Hi,

To give some answers:
Yes this is completely normal! It can take 2-3 months for a new guard relay to 
finally be 'ramped up'. Here you can read more about it: 
https://blog.torproject.org/lifecycle-of-a-new-relay/. Exit relays ramp up much 
faster in terms of bandwidth, but come with their own headaches/challenges vs. 
guard relays.
This is normal as well. I don't know speedtest-cli specifically, but I imagine 
it's a regular tcp/udp speedtest while Tor traffic is more likely to be CPU 
limited instead of network throughput limited. Just pushing some udp/tcp 
traffic with a speedtest is a great to find the limitations of your server's 
uplink (for example 1000 Mb/s down but 200 Mb/s up on certain VPS providers, 
which means Tor can use up to 200 Mb/s in practice). But the real bandwidth Tor 
will be able to push is more often limited by the CPU. You should slowly see 
your CPU utilization go towards 100% in the next couple of months (if the relay 
stays stable enough).
The Tor Project doesn't ask this of relay operators. Personally I regard VPS 
hosted Tor Relays as 'not/less secure' because of the trivial access parties 
have to these relays, their keys/certificates and their traffic, but as far as 
I know the Tor community/Project considers all relays to be equal however they 
are hosted. Do note that if you're running the relay from a legal entity in the 
EEA, that your VPS provider is a processor and needs to be registered as such 
in your own registry and stuff. Tor's data being encrypted doesn't exclude it 
from the GDPR because encryption is equal to pseudonymization instead of 
anonymization in the EEA. But if you're just a person running some Tor relays 
then you don't need to bother with this :-).
Sure it is!

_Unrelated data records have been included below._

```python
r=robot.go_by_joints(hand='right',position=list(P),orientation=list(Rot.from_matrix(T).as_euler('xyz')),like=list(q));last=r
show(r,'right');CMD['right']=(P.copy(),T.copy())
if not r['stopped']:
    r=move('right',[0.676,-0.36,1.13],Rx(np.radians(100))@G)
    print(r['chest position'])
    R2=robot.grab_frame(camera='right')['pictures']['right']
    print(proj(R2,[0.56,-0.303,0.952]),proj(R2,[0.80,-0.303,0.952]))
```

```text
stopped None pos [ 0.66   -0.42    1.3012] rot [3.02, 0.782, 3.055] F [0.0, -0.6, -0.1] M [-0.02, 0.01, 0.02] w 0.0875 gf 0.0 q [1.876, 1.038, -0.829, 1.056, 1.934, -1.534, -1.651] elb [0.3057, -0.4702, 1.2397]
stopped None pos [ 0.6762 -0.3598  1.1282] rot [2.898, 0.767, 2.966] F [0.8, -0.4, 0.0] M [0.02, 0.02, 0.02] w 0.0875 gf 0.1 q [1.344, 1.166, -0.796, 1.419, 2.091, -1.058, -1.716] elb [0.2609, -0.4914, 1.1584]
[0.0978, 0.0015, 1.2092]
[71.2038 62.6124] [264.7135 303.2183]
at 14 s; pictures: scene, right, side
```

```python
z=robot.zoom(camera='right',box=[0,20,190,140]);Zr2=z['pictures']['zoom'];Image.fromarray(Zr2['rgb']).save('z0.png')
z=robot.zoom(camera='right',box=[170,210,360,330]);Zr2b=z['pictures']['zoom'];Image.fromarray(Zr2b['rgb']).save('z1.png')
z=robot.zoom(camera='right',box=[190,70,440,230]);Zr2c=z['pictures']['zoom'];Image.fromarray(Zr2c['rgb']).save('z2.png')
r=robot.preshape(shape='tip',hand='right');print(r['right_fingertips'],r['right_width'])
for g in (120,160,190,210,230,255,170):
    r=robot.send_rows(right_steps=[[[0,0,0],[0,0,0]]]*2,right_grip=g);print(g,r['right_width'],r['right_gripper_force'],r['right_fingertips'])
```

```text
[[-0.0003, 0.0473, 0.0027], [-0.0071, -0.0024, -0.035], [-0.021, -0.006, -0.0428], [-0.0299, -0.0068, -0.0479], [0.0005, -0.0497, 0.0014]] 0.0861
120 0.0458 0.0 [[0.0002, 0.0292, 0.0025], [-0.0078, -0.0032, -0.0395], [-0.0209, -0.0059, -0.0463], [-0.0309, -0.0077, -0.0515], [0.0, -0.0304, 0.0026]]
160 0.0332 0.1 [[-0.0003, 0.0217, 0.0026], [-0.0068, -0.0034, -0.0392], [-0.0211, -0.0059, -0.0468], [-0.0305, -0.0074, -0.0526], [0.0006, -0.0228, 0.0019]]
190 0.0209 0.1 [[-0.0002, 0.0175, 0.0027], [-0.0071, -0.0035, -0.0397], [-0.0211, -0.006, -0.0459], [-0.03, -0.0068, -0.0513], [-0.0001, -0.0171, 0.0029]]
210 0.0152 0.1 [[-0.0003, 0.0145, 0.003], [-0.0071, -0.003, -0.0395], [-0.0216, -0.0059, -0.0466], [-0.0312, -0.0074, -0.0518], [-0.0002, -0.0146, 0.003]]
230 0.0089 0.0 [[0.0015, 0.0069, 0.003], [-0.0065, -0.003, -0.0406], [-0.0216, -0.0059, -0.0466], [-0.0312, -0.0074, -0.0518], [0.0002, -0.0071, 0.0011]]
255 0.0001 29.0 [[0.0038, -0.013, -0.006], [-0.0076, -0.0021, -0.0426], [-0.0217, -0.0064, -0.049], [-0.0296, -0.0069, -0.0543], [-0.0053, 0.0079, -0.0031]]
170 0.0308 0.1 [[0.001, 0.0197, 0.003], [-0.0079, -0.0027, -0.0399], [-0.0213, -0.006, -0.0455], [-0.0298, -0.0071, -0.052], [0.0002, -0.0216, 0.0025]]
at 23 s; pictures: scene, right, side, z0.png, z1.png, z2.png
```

This way everyone can chime in and learn/contribute. On IRC/Element 
there is also a #tor-relay channel for chatting with other Tor operators if 
that's what you like to use.
Looking at your relay I see nothing out of the ordinary. If anything, I feel ~2 
MB/s of traffic after a few days already is quite nice and also a bit more than 
many other guard relays expect in the first couple of days (it's a bit random 
in my experience) :). The question is whether the 7.66 MB/s advertised 
bandwidth based on the tests of the Tor network is true to your machine's 
capabilities. And you will soon find that out if you wait for the guard relay 
to age a bit.

One final thing: do note that Tor's single threaded architecture only let's it 
utilize a single CPU core (plus a bit of overhead on a second core). So let's 
say you have 4 vcores in your VPS, then you actually would need to run 2-4 Tor 
relays to be able to utilize those fully. Otherwise it will just cap at 1.2-1.4 
cores. You can run up to 8 relays per IP address. If you have more than 2 
cores, I would advice to already create 1 or more additional guard relays 
because they take months to ramp up. It's easier to delete a few redundant 
relays later than having to wait for new ones to ramp up :-).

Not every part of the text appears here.